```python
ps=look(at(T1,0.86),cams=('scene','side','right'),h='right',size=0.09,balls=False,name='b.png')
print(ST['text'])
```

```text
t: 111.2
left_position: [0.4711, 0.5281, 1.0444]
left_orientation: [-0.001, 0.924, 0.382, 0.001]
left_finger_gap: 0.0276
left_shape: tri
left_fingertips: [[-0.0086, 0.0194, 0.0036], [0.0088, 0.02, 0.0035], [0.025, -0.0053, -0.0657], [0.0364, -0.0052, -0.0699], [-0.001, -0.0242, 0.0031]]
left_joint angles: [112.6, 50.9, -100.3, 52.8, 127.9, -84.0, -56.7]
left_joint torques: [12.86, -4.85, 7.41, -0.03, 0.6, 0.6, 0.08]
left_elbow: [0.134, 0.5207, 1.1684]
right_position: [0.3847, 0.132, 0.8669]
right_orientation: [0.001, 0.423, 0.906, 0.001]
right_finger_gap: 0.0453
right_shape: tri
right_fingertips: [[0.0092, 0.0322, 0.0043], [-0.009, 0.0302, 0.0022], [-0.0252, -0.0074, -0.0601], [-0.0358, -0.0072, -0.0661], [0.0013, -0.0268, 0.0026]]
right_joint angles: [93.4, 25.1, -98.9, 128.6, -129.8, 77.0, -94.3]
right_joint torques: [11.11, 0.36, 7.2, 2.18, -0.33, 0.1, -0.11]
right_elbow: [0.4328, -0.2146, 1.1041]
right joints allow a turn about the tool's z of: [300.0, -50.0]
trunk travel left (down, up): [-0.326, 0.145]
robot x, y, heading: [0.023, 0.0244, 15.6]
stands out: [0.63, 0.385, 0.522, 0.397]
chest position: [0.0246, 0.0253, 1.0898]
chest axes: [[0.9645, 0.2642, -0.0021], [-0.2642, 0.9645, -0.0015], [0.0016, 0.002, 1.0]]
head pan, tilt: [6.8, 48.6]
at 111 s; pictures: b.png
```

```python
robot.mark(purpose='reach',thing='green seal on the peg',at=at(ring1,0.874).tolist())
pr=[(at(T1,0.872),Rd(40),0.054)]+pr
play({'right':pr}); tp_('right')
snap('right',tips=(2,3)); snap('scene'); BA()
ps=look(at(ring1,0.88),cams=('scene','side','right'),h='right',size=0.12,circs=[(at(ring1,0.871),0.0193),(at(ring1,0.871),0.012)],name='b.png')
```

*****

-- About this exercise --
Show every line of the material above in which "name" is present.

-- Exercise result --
ps=look(at(T1,0.86),cams=('scene','side','right'),h='right',size=0.09,balls=False,name='b.png')
ps=look(at(ring1,0.88),cams=('scene','side','right'),h='right',size=0.12,circs=[(at(ring1,0.871),0.0193),(at(ring1,0.871),0.012)],name='b.png')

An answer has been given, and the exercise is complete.